The End for Evelyn "Granny" Brand

Published Apr 28, 2010
The End for Evelyn "Granny" Brand

Tears streaking her cheeks, Evie Brand pleaded with her mission board. Rules were rules, they answered. She was too old to go back to India. She must retire.

Evie had sacrificed her comforts, her tiny income, her family for the work. With her husband, Jesse, she had pioneered on the Mountains of Death until he died of fever. Year after year, she lived entirely on a small inheritance and set aside her official salary to buy parcels of land for the mission. But the board said it made no sense to appoint a sixty-eight year old woman to another five year term.

Evie did not see it that way. Years ago, she and her husband Jesse had vowed to reach five mountain ranges with the gospel. Four still had to be reached. Evie felt that God intended for her to fulfill that vow. She saw one last chance. "Please just send me back for one year," she pleaded. "I promise not to make any more trouble. At the end of one year I will retire."

Reluctantly the board agreed. Had they known Evie's secret plan, they would surely have refused. When her year with the mission ended, fellow missionaries gathered to wish her goodbye. Then came the shocker. Evie gleefully informed them that she was retiring from the mission-- retiring to take up independent work in the mountains. She would fulfill the promise that she and Jesse had undertaken years before. Protests and warnings fell on deaf ears.

Rejoicing, seventy-year-old Evie began to fulfill Jesse's dream. Everyone called her "Granny," now, but she felt young. She traveled from village to village, riding a hill pony, camping, teaching, and dispensing medicine. She rescued abandoned children. The work was hard because her body was thin now. Life became even more difficult when she was dropped by her carriers and whacked her head on a rock. She never completely recovered her balance after that. She took to walking with bamboo canes in her hands. Yet the face that she turned upon the world was full of joy and laughter. "Praise God!" she exclaimed continually.

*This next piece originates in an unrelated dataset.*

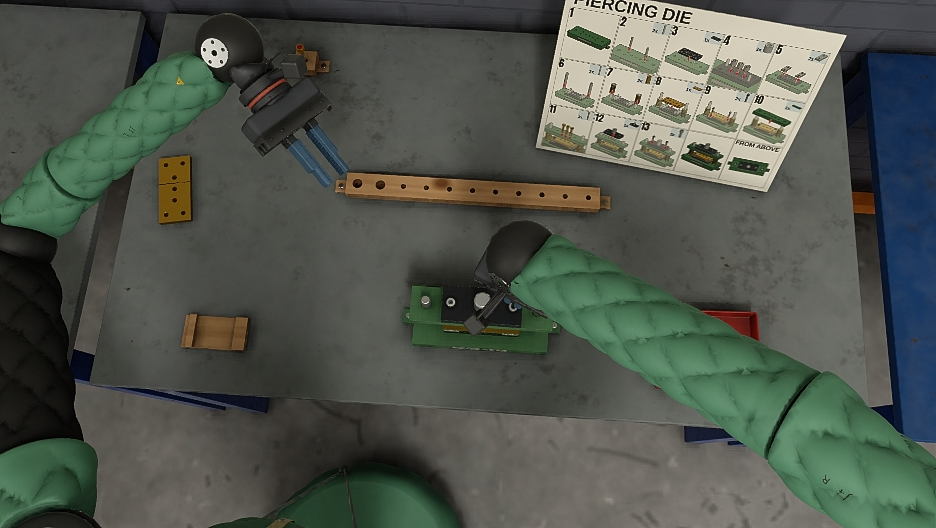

Despite broken bones and fevers, she labored on. In fifteen years, she almost eradicated Guinea worm from the Kalryan range. (Guinea worms grow several feet long under a person's skin.) Through her efforts, the five ranges were evangelized, and a mission work planted on each. She added two more ranges. "Extraordinary," said people. Granny insisted it was all God's doing.

Whether on her mountains or off, she proclaimed Christ. In a hospital with a broken hip, she scooted on a carpet from room to room and talked to the other patients. She painted landscapes for them. Her bones knit in record time and back she went to the mountains to fight marijuana growers. Her son Paul visited her and found her looking not older but younger. "This is how to grow old," he wrote. "Allow everything else to fall away, until those around you see just love."

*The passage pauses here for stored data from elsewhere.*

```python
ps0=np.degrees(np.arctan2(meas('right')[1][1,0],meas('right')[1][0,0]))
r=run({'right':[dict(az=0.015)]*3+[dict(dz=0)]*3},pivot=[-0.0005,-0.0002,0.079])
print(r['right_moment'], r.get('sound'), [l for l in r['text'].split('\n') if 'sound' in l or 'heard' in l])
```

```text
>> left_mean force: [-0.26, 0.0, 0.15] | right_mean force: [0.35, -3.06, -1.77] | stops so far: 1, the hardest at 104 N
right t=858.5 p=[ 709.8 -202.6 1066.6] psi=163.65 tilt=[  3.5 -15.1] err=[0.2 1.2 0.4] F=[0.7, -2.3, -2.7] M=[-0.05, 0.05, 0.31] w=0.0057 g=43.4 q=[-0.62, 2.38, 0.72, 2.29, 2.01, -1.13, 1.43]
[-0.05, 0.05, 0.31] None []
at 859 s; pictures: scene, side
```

Granny tore some ligaments and had to go to the plains for treatment. Before she could return to her beloved mountains, her speech became jumbled and her memory failed. Seven days later, on this day, December 18th, 1974, she died. The next day her body was taken back to the hills and laid beside Jesse's while a multitude wept. The woman who was considered too old for missions had carried on for twenty-four more years.

Bibliography:

  1. Anderson, Gerald H. Biographical Dictionary of Christian Missions. Macmillan, 1998.
  2. Wilson, Dorothy Clarke. Granny Brand; her story. New York: Christian Herald Books, 1976.